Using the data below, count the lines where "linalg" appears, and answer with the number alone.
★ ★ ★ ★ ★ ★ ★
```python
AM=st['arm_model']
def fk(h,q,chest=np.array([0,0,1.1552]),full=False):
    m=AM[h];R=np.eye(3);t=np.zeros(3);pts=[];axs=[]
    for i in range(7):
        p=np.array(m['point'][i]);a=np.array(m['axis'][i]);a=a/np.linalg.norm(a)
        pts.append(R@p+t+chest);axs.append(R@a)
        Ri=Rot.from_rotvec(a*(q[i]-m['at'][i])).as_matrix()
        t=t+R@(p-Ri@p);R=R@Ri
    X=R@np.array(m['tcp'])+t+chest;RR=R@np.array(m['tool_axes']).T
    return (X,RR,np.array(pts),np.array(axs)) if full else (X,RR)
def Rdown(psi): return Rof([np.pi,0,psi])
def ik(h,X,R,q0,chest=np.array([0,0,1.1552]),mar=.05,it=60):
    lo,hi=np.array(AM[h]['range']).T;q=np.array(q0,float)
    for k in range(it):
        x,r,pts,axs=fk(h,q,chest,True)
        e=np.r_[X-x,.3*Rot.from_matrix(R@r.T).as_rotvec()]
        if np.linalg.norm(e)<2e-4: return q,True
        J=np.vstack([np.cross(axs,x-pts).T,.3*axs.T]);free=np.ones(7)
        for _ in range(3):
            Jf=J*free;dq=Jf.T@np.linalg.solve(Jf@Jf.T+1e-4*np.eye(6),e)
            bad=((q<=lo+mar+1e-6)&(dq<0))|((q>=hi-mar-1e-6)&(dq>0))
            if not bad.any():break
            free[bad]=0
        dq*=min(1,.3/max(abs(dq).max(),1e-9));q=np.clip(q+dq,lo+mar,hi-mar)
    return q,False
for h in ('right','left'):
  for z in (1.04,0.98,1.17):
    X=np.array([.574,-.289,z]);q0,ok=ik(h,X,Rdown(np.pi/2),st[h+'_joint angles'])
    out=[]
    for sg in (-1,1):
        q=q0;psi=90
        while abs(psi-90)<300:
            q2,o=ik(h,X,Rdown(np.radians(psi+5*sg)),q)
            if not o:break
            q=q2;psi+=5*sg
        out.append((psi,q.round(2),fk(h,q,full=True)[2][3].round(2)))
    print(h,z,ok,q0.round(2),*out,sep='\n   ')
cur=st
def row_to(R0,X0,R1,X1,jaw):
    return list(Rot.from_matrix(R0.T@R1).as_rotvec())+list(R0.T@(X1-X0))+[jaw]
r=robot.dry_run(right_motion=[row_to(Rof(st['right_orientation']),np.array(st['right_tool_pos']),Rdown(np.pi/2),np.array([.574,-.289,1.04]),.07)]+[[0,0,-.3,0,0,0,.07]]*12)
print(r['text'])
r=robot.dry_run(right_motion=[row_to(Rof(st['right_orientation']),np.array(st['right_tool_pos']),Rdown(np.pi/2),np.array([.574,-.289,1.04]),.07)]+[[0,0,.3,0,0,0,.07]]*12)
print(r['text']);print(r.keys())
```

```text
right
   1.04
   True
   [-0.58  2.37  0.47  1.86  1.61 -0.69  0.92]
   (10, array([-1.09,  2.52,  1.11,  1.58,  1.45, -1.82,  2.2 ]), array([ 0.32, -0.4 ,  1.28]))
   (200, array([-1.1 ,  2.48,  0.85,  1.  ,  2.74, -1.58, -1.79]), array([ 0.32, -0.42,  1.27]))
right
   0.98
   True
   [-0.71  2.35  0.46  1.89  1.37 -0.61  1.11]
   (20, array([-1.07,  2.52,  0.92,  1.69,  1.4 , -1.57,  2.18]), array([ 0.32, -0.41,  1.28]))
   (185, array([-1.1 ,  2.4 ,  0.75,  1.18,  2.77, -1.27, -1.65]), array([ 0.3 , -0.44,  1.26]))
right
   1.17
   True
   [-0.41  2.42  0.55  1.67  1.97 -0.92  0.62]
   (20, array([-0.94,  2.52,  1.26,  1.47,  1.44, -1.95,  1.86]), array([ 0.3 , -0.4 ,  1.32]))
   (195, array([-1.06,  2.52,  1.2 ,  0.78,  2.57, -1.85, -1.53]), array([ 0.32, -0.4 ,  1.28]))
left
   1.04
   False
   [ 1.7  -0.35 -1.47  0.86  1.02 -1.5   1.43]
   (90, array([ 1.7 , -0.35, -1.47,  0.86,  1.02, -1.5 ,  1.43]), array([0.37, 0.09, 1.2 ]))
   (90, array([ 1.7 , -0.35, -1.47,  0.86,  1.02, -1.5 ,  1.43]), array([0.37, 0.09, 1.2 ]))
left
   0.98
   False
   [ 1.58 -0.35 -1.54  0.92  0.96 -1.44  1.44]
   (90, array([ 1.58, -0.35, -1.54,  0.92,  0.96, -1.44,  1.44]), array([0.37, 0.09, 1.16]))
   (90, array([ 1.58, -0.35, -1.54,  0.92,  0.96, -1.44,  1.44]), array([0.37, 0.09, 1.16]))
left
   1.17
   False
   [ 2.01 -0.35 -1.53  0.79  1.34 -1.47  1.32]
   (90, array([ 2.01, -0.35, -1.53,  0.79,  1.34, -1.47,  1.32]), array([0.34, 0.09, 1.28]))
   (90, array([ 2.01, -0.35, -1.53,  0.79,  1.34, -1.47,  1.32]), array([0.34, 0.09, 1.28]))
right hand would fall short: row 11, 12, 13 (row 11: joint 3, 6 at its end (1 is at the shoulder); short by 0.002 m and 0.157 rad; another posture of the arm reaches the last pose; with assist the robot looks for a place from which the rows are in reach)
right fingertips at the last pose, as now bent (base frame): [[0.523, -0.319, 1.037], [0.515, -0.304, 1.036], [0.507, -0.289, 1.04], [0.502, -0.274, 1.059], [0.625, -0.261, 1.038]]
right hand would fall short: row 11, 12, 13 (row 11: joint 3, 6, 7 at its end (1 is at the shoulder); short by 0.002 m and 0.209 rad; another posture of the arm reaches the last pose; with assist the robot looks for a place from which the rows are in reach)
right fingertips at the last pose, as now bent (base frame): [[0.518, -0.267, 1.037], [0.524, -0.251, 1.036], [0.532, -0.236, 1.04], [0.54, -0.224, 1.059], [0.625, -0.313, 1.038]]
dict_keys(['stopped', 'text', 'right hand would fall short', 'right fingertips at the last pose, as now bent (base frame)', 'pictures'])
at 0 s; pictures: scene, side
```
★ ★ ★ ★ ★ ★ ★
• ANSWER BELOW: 3